Car le NIFFF est bel et bien devenu l’ambassade des imaginaires et des univers parallèles. Des univers portés par un cinéma de genre, le fantastique, qui, sous couvert d’offrir au public de purs moments de divertissement ou de délire, ne manque jamais de l’inciter à réfléchir sur les mutations de notre monde avant même que celles-ci ne se concrétisent. L’on se souviendra ainsi qu’il n’aura guère fallu plus de trois éditions au NIFFF pour déjà récompenser, en 2003, 28 jours plus tard, un film évoquant une pandémie mondiale et dont on ne pouvait alors soupçonner les vertus documentaires.

Quand le futur devient réalité, ce sont malheureusement les festivals qui souffrent. Les restrictions sanitaires imposées par l’apparition du COVID ont entraîné l’annulation des grands rassemblements populaires, parmi lesquels de nombreuses manifestations culturelles. Certains festivals ont néanmoins su résister, comme le NIFFF, habitué à baigner dans l’anticipation. Il a ainsi mis sur pied l’année dernière, en seulement quelques mois, une édition hors-série en ligne, trouvant un accord avec une plateforme de streaming pour proposer 21 films et une sélection de courts-métrages, cela sans transiger sur la qualité ou la variété de sa programmation.

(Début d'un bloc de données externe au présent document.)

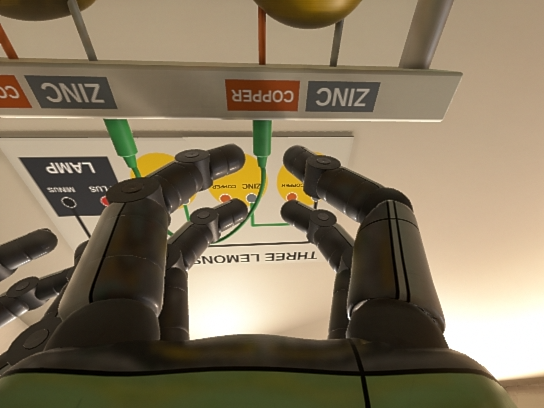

Le festival a également complété cette programmation avec 2 offres inédites : une application mobile et la chaîne NIFFF TV, proposant aux cinéphiles des rendez-vous quotidiens pour prolonger le débat en marge des projections.

Relations entre l’homme et l’animal à l’aune de la catastrophe climatique

Le NIFFF a donc été contraint de s’adapter pour survivre et l’on peut y voir le signe d’une évolution darwinienne. Il n’est donc pas étonnant qu’il aborde cette année, en partenariat avec le Muséum d’histoire naturelle de Neuchâtel, une thématique écologique portant précisément sur les relations entre l’homme et l’animal à l’aune de la catastrophe climatique, dans le cadre d’une exposition intitulée « Sauvage » qui n’aurait sans doute pas déplu à l’auteur de l’Origine des espèces.

La pandémie épizootique que nous avons endurée nous a naturellement amenés à nous questionner sur notre rapport aux animaux, comme bien avant elle le cinéma fantastique, si l’on songe à La Féline, à La Mouche ou à La Planète des Singes, des longs-métrages qui constituent autant de traités sur la cohabitation entre les êtres vivants, dont l’équilibre paraît aujourd’hui entièrement bouleversé. L’intérêt porté par le NIFFF à la cause animale n’est d’ailleurs pas nouveau. On le constate à la lecture de son palmarès : en 20 éditions, un seul réalisateur a été primé à deux reprises et celui-ci, cela ne peut pas être un hasard, se nomme Gaspard… Noé.

C’est déjà un sérieux indice. Mais ça n’est pas le seul. Dans le cadre d’un autre partenariat avec la Cinémathèque suisse, le NIFFF rediffuse un certain nombre des films qui ont marqué son histoire, parmi lesquels Old Boy, sans doute le premier à avoir offert un rôle marquant à un poulpe : celui d’être dévoré vivant par le personnage principal. Et l’on notera enfin l’audacieuse scénographie élaborée cette année dans le cadre du projet DEEP, qui a consisté à illuminer une partie du fond du lac de Neuchâtel pour permettre aux perches et aux truites locales d’évoluer un instant sous les feux de la rampe.

A nos yeux d’humains aussi, le NIFFF est un festival très important, qui est parvenu, en à peine deux décades, à élever le genre fantastique au rang de classique. Son immense mérite, durant ces derniers mois, c’est d’avoir su se réinventer alors même que la majorité de son équipe dirigeante se renouvelait, au terme d’un processus comparable à une métamorphose ovidienne.

Je parlais tout à l’heure de Darwin, mais il serait sans doute plus exact d’évoquer le poète mythologique Ovide pour saluer les évolutions permanentes d’un petit festival devenu grand, et qui attribue chaque année, cela ne peut pas non plus être un hasard, un « Narcisse » au film qu’il choisit de primer. Quoi qu’il en soit, merci au NIFFF qui nous aura fait parler d’Ovide et oublier le Covid.